The 30 reads are short – just a few pages each – but big in scope, rushing you along the tracks of a train in Baghdad, tracking snow leopards in Ladakh or sleeping under the stars in Malawi. Destinations are deliberately skewed in favour of the world’s lesser-known destinations and champion some emerging writers, providing bitesized nibbles of places you may never have dreamed of going – until now.
This book is as transportive as they come and yet compact enough for soaking up over a few spare moments on the tube, in the bath or when you’re tucked under the covers before bed.
Best: Eco-travel read
Rating: 8.5/10
Penned by The Independent’s very own travel editor, Helen Coffey, this is a personal account of how one frequent flyer became convinced to go cold-turkey on the holiday industry’s biggest convenience: air travel. After years of zooming around on a near-weekly basis, Coffey had a revelation in 2019 when researching a story on flygskam (the Scandi concept of “flight shame”). In short, she realised quite how bad flying is for the environment.

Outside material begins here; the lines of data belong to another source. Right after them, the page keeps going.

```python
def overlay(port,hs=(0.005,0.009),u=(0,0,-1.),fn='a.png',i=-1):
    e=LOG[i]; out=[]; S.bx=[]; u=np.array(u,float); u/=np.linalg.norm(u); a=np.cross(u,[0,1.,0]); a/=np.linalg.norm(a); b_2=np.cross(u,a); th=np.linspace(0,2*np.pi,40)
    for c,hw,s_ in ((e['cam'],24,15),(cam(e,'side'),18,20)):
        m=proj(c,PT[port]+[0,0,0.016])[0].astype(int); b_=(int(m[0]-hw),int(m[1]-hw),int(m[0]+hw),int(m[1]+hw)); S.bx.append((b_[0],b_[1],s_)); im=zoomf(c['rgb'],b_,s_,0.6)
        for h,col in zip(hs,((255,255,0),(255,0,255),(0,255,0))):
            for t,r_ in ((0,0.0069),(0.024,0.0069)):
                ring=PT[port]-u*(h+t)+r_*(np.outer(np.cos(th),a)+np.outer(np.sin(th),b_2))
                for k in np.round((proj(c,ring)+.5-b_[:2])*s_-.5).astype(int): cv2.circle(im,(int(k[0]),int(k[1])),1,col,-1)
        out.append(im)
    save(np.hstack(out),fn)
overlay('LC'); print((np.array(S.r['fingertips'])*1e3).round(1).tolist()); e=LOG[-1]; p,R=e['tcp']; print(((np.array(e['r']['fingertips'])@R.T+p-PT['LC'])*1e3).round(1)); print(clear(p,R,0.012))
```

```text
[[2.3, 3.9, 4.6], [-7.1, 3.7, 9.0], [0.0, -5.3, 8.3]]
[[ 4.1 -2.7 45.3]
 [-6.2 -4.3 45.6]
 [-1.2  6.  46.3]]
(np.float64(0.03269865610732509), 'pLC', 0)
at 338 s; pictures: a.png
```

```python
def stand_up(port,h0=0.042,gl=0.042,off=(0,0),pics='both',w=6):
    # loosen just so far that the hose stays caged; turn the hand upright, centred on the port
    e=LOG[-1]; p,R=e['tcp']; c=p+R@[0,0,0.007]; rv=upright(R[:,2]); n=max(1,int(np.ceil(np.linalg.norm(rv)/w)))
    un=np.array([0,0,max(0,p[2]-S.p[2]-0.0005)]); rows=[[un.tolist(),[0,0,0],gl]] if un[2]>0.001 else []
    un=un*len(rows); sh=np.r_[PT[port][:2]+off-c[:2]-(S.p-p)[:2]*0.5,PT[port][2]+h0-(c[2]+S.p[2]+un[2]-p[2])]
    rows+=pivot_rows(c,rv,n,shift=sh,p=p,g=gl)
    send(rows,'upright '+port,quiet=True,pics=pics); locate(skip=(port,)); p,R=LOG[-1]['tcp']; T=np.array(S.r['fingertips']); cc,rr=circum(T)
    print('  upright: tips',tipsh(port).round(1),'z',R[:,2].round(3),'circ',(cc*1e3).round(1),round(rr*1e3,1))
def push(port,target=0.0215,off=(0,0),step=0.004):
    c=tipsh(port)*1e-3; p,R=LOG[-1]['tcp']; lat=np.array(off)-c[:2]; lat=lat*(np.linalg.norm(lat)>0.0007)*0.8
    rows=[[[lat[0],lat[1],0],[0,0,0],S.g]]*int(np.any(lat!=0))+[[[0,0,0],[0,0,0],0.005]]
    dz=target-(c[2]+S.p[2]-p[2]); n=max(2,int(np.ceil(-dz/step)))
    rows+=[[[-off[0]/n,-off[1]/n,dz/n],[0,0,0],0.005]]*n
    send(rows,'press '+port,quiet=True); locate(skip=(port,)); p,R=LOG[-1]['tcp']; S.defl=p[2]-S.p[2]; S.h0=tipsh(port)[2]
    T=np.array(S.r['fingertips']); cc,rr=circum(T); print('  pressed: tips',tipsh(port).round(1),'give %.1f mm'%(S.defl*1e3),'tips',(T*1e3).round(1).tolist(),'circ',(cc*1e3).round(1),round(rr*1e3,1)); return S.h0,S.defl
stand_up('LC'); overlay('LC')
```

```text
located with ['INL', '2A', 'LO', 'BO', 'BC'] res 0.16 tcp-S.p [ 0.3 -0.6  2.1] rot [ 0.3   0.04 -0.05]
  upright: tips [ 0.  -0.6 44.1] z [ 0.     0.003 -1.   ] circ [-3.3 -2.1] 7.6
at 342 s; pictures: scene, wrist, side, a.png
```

This read traces her (not always easy) journey to becoming a frequent traveller at “zero altitude”, detailing what she’s learned so far and how she’s managed trips as diverse as the Scilly Isles and Croatia. Coffey manages to weave in the hard-hitting detail in a light manner, which means even when the book is delivering its most serious of arguments – such as the fact that polluting air travel is predicted to double by 2037 – it never feels preachy. Rather, you’ll feel inspired to make a change of your own.
Best: For family inspiration
Rating: 8/10
If you think zigzagging in a Cambodian rickshaw or sourcing dinner in Borneo sounds tricky, just imagine doing it with three young boys in tow. Kate Wicker’s funny and moving account of living her mantra, “have baby, will travel”, shows that being a parent doesn’t have to hold you back from exploring the world – in fact, it can even make your experiences richer. Kicking off with a visit to Israel and Jordan in 2000 while pregnant, then rambling through the years and destinations like Mallorca and Thailand with her growing brood of sons – Josh, Ben and Freddie – Wicker details the lessons that they learn from each place, and each other. It makes travelling the world as a family something to get excited about.

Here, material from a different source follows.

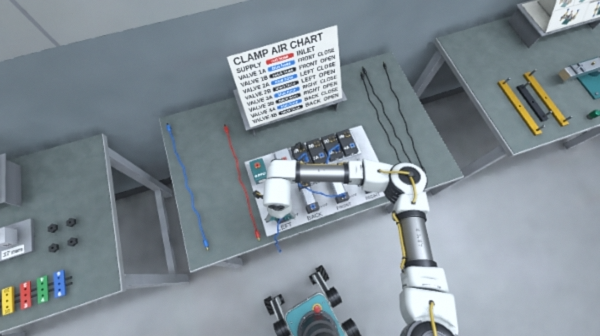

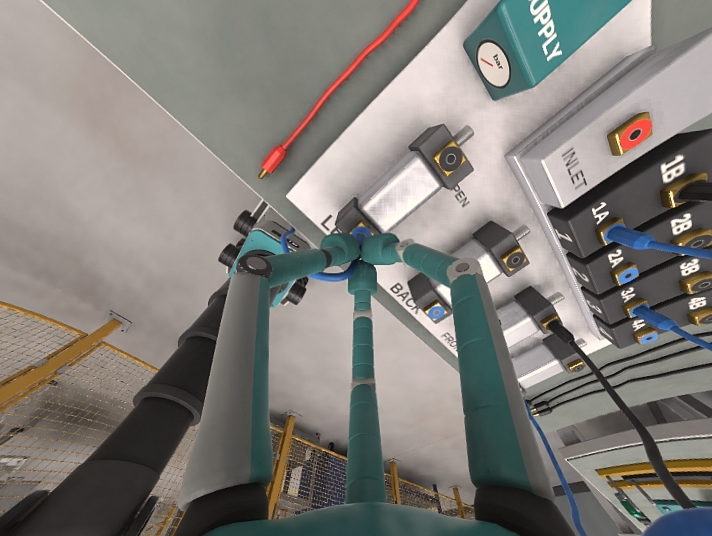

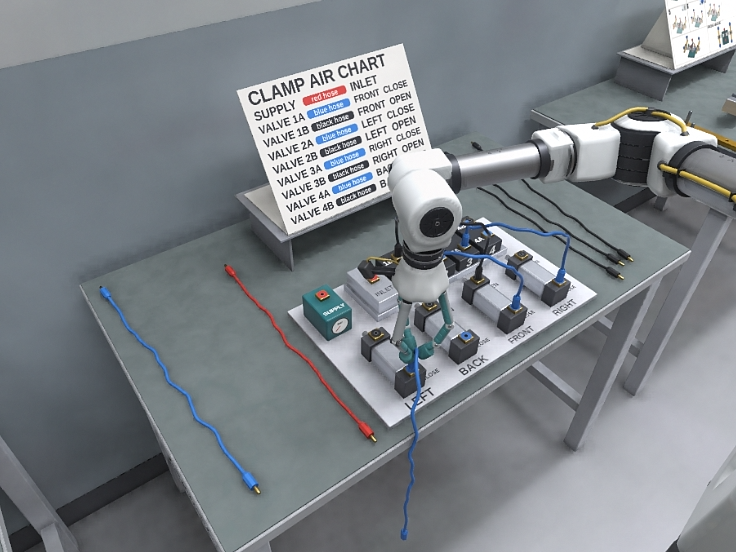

Best: For off the beaten track discovery
Rating: 8/10
Most travel books are about places people want to go. This one is different. It’s about those other, forgotten kinds of places. Places people have fled from, due to catastrophe (for example, Chernobyl), unrest (the Buffer Zone in Cyprus) or shifting politics (communist Harju fields in Estonia); places that have fallen from glory, such as industrial Detroit; and ones that nature has reclaimed, such as Amani botanical gardens in Tanzania.

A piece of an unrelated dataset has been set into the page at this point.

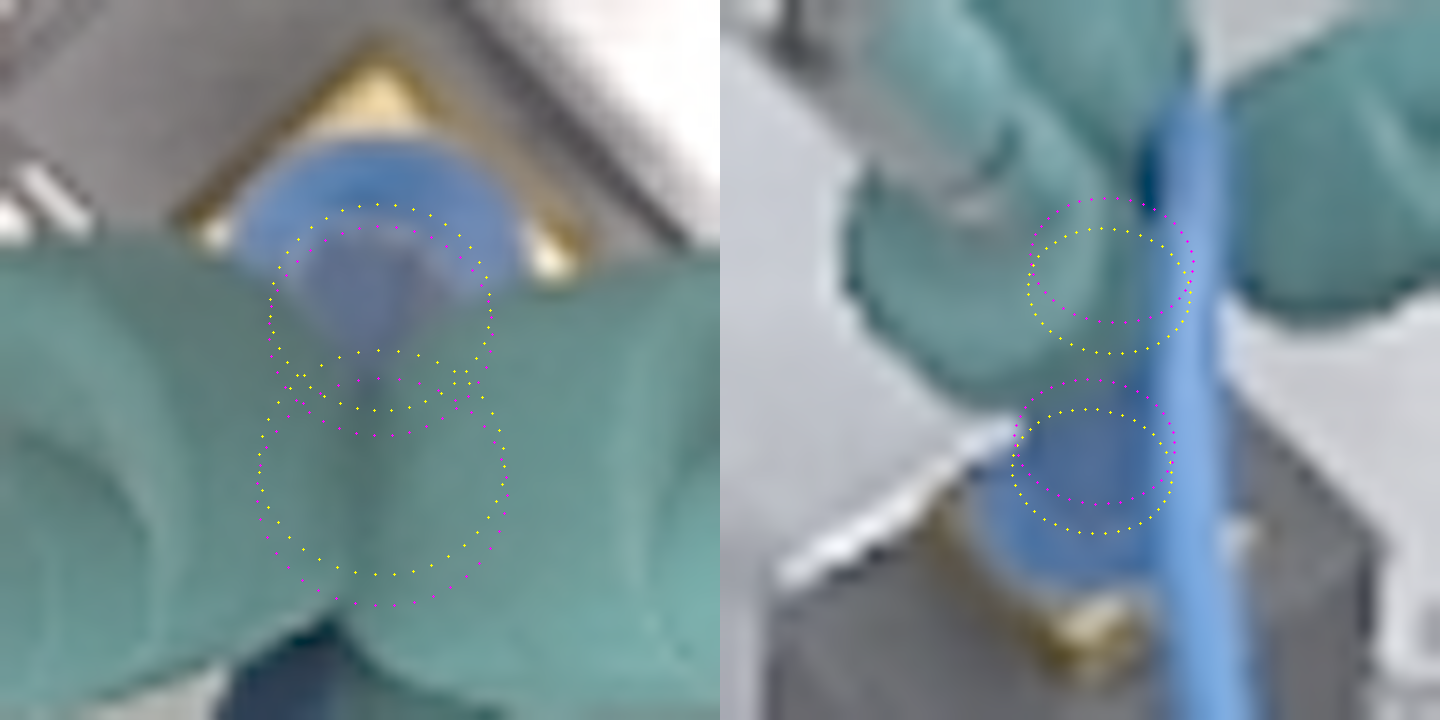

Author Cal Flyn has meticulously researched the destinations and brings their stories to life through evocative writing. It can make for dark reading at times, but this book makes you realise travel and discovery is as much about the places we choose to avoid as much as it is about those we embrace.
Best: For walkers
Rating: 8/10
If you think great travel writing is all about moving through places in another person’s shoes, then you need this collection of essays from 20 writers about the pleasure of putting one foot in front of another. From bustling walks through Karachi with Kamila Shamsie, to rain-soaked treks in Germany with Jessica J Lee, every entry comes with its own unique flavour and makes you realise that this most rudimentary form of transport can be one of the most evocative. Editor Duncan Minshull, who pulled the collection together, has written three books about walking, so he knows a thing or two about it.
Best: For rail junkies
Rating: 8.5/10
Does anything really sum up the thrill of travel like a rail journey? Whether you’ve fantasised about chugging your way across Europe or boarding a carriage further afield – say, the Trans-Siberian Express towards Beijing – this account by award-winning travel writer Monisha Rajesh will bring the dream to life. Rajesh’s easy, witty writing style is a big part of the joy, including her descriptions of the (sometimes quirky) characters she meets along the way. If you like this read, you may also want to give Rajesh’s preceding book, Around India in 80 Trains, a read.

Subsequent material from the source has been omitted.